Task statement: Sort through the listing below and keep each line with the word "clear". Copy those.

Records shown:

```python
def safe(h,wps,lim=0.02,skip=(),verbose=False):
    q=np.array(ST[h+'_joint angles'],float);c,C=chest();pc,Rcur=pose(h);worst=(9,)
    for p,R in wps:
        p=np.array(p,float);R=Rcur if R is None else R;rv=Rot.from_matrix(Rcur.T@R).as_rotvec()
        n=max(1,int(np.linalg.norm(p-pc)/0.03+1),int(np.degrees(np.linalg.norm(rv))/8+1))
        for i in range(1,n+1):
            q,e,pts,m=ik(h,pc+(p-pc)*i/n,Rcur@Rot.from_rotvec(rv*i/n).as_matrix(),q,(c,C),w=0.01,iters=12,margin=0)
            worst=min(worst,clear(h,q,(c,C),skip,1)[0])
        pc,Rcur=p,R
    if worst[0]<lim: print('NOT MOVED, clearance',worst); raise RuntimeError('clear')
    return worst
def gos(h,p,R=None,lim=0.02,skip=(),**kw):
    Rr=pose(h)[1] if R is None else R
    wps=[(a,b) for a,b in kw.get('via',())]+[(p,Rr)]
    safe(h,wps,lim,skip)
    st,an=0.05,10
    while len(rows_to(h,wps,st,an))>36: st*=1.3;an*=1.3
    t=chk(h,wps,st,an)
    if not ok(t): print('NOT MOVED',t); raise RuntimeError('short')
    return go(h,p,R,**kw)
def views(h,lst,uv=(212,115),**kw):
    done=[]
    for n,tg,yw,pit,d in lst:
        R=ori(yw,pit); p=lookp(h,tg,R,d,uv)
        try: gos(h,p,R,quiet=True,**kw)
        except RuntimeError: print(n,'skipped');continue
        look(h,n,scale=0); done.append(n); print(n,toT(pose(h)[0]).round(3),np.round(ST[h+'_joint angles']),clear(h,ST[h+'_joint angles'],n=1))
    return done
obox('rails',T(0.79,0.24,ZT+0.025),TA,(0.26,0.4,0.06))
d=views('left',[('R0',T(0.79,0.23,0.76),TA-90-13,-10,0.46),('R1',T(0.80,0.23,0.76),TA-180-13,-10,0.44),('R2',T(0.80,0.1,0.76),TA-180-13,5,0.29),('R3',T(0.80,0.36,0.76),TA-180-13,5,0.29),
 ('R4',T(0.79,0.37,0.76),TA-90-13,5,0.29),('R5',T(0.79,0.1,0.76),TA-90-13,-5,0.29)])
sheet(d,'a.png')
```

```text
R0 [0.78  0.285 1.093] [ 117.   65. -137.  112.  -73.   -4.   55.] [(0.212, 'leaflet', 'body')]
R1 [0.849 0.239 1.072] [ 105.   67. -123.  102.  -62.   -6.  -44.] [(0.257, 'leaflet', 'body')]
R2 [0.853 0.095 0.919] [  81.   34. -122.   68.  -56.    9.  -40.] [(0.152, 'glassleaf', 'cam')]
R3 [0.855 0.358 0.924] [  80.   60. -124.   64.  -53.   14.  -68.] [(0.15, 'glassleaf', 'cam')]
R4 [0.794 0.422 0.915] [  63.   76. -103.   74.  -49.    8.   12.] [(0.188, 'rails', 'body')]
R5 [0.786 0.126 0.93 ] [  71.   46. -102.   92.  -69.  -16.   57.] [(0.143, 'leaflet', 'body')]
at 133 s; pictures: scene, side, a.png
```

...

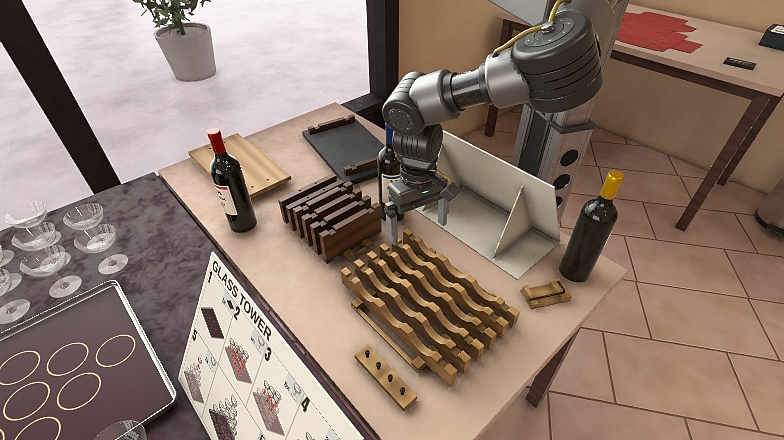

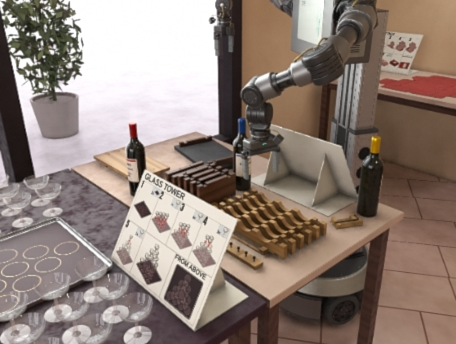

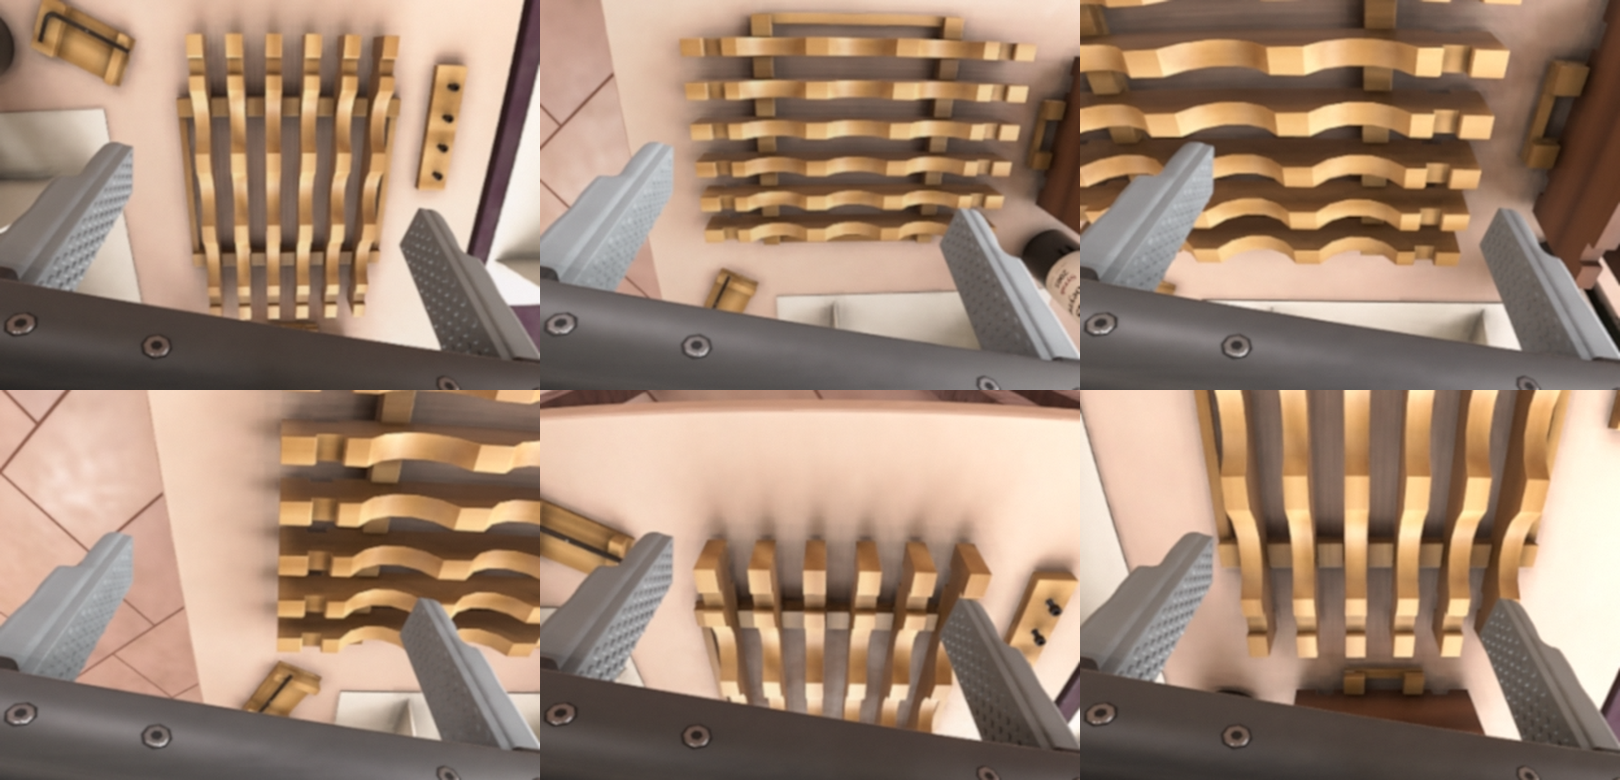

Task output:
            worst=min(worst,clear(h,q,(c,C),skip,1)[0])
    if worst[0]<lim: print('NOT MOVED, clearance',worst); raise RuntimeError('clear')
        look(h,n,scale=0); done.append(n); print(n,toT(pose(h)[0]).round(3),np.round(ST[h+'_joint angles']),clear(h,ST[h+'_joint angles'],n=1))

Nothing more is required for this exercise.